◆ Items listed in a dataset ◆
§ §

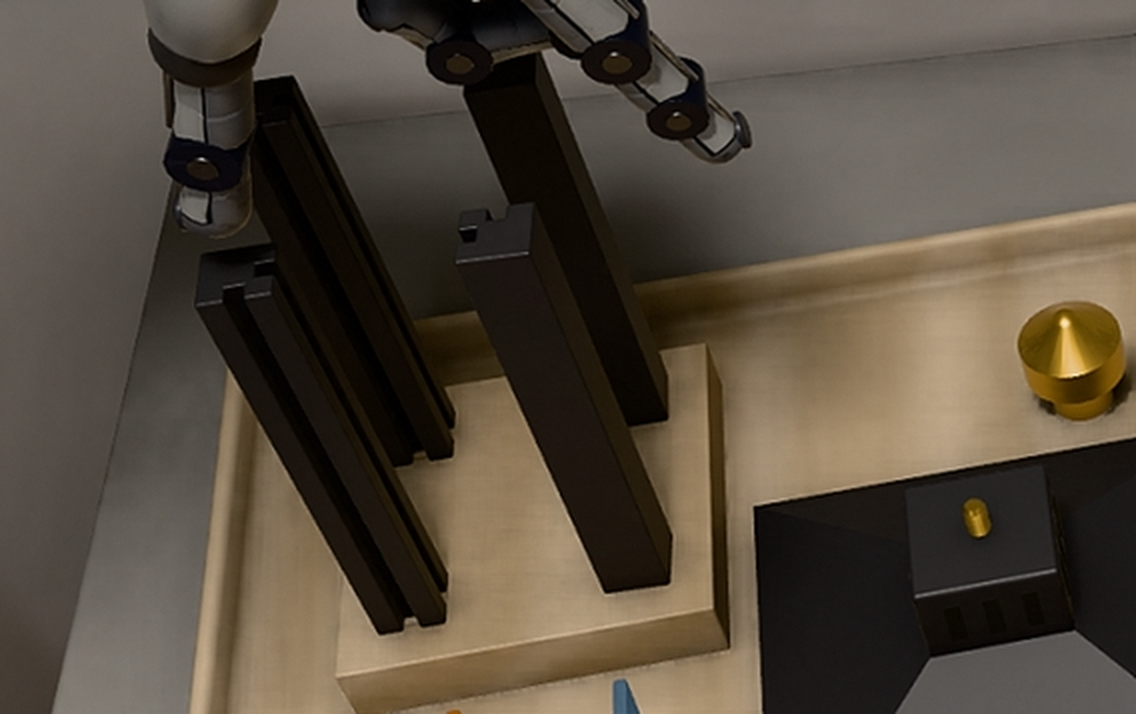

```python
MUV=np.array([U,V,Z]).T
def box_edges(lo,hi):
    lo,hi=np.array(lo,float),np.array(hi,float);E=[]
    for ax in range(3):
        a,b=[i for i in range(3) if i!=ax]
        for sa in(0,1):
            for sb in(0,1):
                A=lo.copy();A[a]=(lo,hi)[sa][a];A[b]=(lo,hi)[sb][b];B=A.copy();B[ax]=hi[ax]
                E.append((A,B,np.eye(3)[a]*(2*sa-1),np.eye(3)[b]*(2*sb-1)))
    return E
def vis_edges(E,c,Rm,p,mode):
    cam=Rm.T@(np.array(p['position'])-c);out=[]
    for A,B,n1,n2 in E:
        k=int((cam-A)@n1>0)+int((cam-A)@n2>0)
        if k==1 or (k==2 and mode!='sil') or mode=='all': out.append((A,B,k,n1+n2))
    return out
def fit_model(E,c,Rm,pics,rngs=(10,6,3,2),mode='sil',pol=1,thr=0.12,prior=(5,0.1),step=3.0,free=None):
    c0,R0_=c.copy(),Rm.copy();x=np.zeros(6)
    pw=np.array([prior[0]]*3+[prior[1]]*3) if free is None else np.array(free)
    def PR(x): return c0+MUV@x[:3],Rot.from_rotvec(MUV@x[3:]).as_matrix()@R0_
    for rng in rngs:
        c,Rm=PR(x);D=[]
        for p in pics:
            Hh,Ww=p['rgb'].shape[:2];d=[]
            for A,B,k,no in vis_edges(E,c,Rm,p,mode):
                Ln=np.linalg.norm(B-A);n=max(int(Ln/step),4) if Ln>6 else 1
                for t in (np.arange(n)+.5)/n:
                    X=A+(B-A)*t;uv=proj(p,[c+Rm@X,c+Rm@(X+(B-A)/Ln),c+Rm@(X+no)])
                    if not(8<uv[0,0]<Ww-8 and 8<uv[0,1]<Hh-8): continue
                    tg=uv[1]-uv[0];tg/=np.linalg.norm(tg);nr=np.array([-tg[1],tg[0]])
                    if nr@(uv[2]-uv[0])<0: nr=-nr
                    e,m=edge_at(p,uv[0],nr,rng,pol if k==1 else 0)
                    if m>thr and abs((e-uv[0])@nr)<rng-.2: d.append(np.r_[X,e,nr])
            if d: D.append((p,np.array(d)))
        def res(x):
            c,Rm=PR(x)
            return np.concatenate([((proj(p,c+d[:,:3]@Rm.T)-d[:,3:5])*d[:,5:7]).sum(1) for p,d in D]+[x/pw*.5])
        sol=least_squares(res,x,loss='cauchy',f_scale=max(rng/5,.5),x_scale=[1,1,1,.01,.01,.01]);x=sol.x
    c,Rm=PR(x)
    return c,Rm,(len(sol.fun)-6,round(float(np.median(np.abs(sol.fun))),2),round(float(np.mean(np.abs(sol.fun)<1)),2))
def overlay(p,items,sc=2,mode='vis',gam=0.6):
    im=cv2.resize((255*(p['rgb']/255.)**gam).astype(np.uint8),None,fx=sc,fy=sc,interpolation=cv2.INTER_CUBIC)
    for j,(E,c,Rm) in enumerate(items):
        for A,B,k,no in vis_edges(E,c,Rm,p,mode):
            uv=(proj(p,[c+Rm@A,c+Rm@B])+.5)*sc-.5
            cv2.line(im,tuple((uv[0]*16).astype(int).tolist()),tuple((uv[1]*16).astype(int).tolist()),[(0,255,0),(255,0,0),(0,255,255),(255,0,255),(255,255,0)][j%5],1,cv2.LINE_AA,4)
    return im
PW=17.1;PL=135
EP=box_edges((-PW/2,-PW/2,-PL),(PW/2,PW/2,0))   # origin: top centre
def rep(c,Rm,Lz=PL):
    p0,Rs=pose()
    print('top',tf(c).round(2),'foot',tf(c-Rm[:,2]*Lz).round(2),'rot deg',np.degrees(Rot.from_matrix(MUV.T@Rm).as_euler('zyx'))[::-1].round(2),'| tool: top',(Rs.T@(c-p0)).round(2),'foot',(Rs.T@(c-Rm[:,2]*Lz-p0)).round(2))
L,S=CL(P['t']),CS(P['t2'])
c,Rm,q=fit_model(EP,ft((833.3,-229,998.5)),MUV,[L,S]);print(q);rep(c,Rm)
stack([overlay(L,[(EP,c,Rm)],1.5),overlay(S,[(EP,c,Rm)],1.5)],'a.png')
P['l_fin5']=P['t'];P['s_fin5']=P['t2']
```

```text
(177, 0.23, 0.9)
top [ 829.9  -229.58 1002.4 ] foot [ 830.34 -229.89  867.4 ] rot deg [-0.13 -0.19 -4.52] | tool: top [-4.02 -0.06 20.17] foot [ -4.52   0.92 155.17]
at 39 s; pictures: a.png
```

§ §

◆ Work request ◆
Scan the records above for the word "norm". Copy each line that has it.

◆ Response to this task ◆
                Ln=np.linalg.norm(B-A);n=max(int(Ln/step),4) if Ln>6 else 1
                    tg=uv[1]-uv[0];tg/=np.linalg.norm(tg);nr=np.array([-tg[1],tg[0]])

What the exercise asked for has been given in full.